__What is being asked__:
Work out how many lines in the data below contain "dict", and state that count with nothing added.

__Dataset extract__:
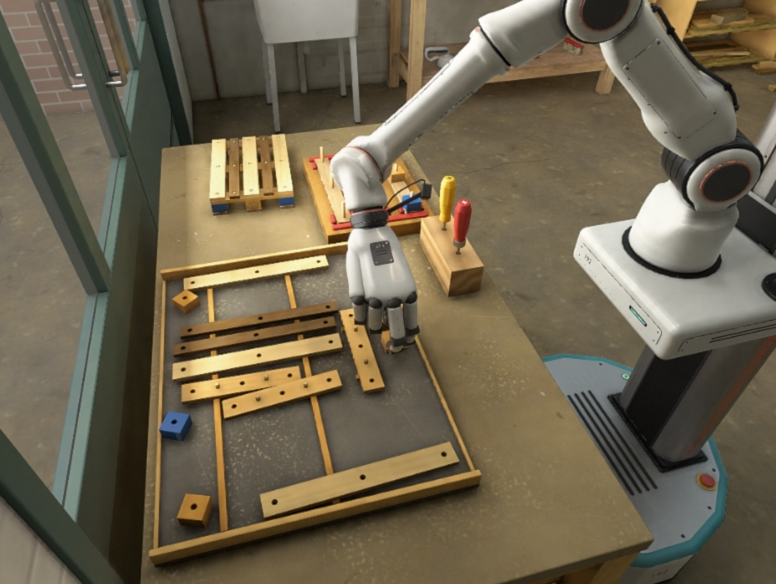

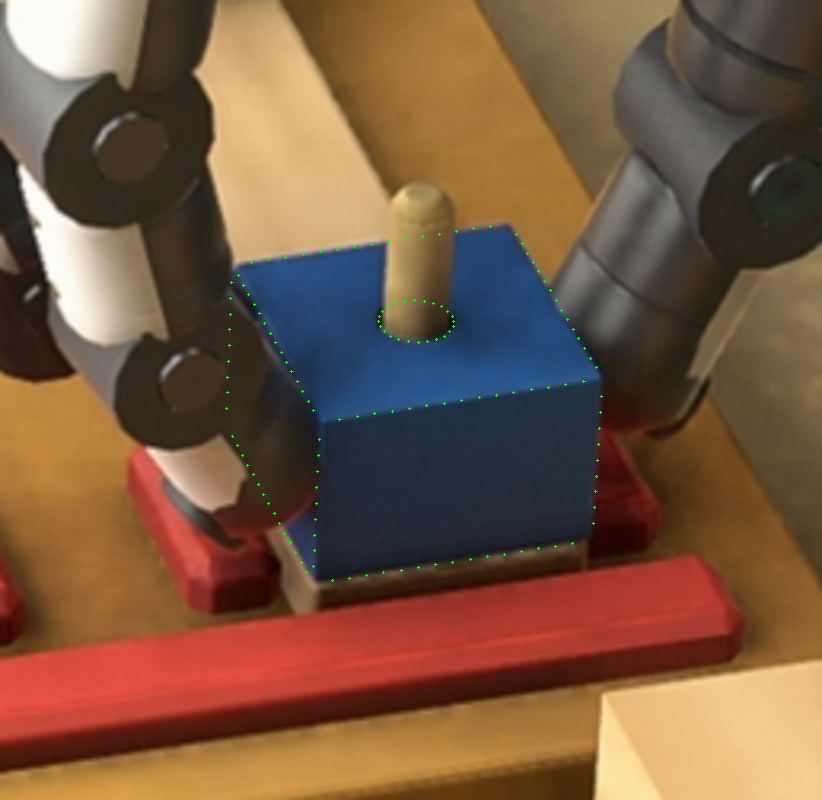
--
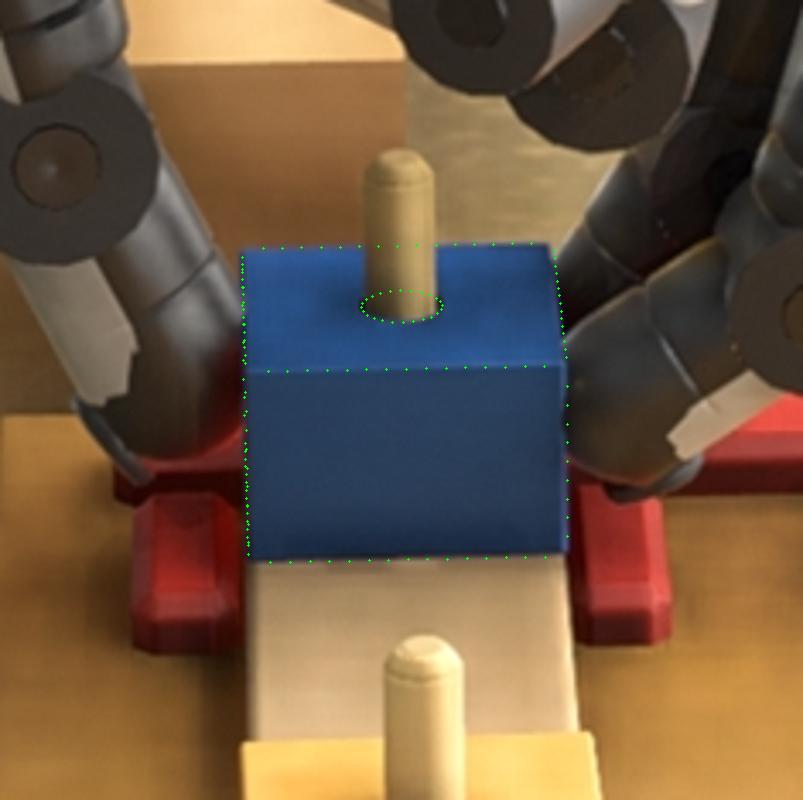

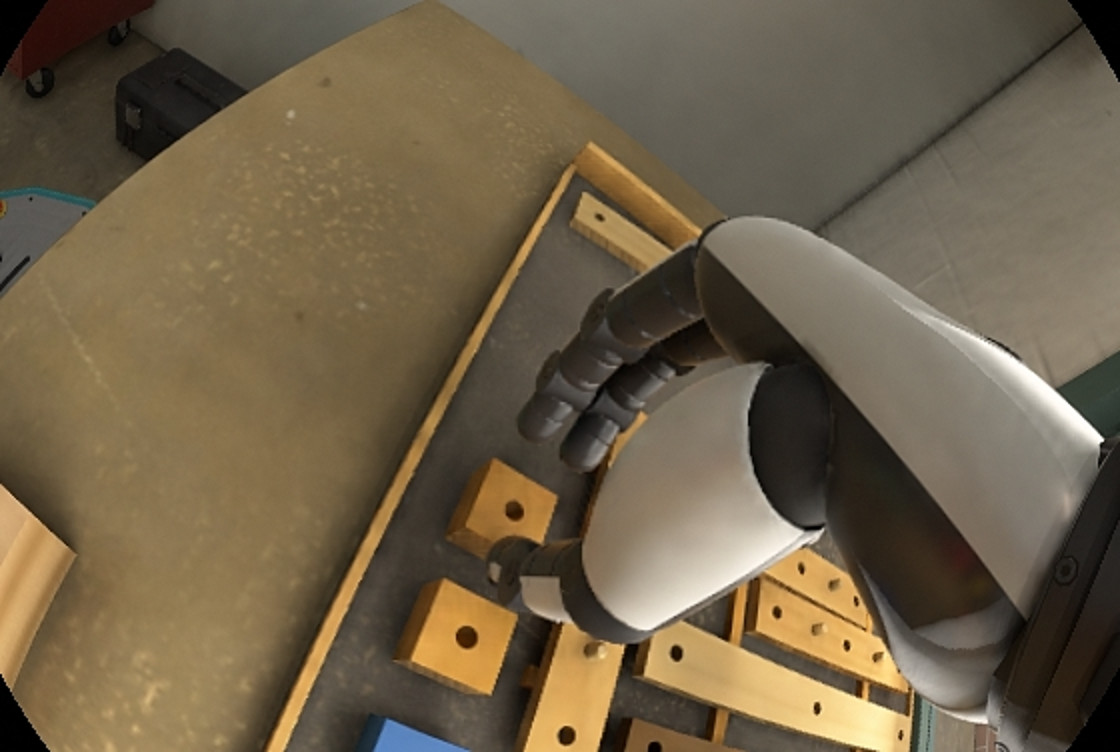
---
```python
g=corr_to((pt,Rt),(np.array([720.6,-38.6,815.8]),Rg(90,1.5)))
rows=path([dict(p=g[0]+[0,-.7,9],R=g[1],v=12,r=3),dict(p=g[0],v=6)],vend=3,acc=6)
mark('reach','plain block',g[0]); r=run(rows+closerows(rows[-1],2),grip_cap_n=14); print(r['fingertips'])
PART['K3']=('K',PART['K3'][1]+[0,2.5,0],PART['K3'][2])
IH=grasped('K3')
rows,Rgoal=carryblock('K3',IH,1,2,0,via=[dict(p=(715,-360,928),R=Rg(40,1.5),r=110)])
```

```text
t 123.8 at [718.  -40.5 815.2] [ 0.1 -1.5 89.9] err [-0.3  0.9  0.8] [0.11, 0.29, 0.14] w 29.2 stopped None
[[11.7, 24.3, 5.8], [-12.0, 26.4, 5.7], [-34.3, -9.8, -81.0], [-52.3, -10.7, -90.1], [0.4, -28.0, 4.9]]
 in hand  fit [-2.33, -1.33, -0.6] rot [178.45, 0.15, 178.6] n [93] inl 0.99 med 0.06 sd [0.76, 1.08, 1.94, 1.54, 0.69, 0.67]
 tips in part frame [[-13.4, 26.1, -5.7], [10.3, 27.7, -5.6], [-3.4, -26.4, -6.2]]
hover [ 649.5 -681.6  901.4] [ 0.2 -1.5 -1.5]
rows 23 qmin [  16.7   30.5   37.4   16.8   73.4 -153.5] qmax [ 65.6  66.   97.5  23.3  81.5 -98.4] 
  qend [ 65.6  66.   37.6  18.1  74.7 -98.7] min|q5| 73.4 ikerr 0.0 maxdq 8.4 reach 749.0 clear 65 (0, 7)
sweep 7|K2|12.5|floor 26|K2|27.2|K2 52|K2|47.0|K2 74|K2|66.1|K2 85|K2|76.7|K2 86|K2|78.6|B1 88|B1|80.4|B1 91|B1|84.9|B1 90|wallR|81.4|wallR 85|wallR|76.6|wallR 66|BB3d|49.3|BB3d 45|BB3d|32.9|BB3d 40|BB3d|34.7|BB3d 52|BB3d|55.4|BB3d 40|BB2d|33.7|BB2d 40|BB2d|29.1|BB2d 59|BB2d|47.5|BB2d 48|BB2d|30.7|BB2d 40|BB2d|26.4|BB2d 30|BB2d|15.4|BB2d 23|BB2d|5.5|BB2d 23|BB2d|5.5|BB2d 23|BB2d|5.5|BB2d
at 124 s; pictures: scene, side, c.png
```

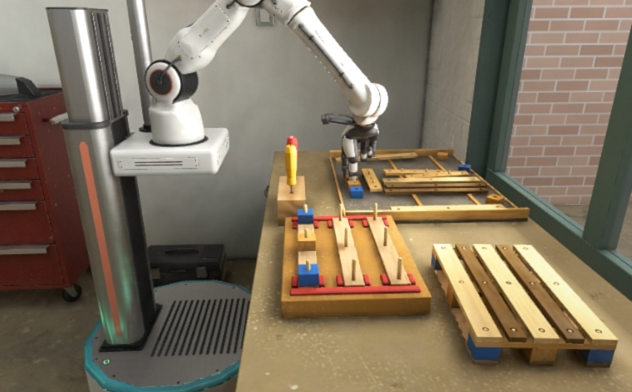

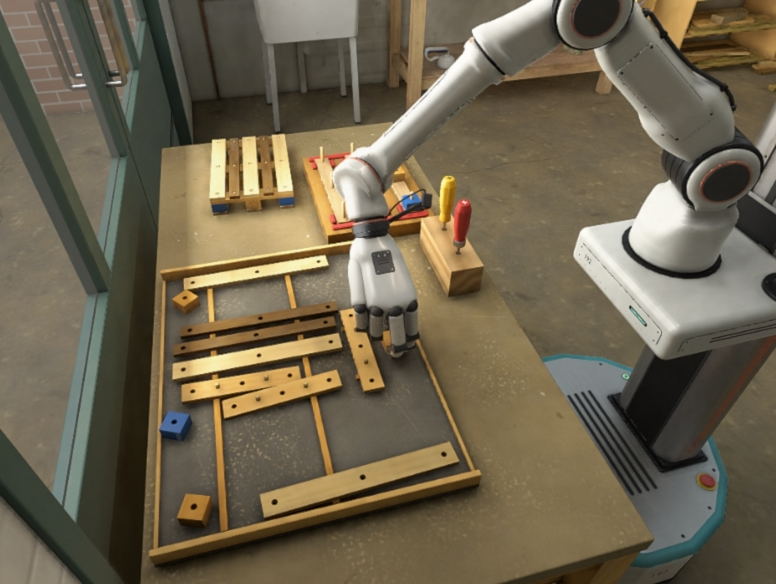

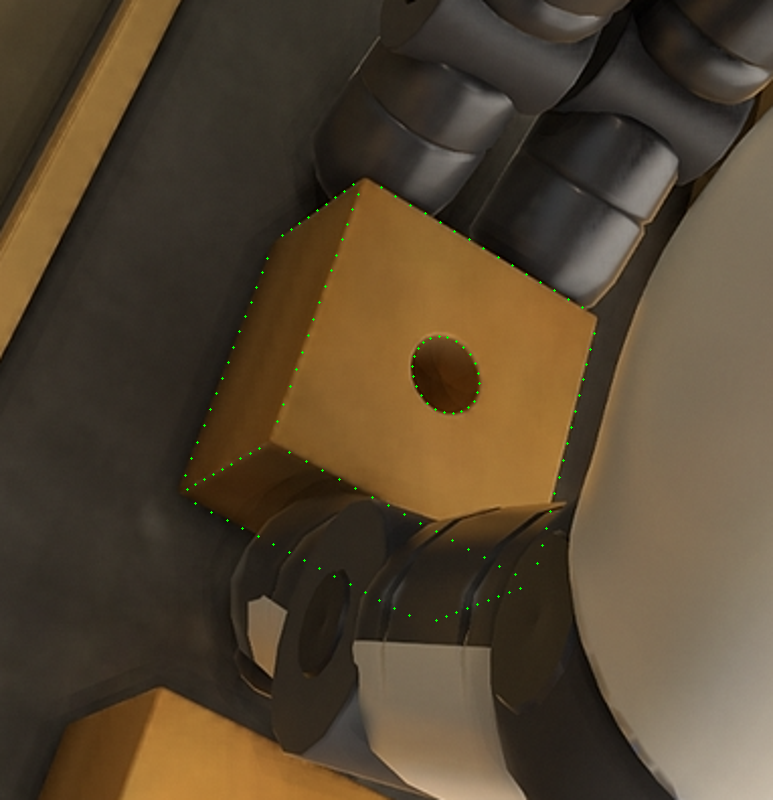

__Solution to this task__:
2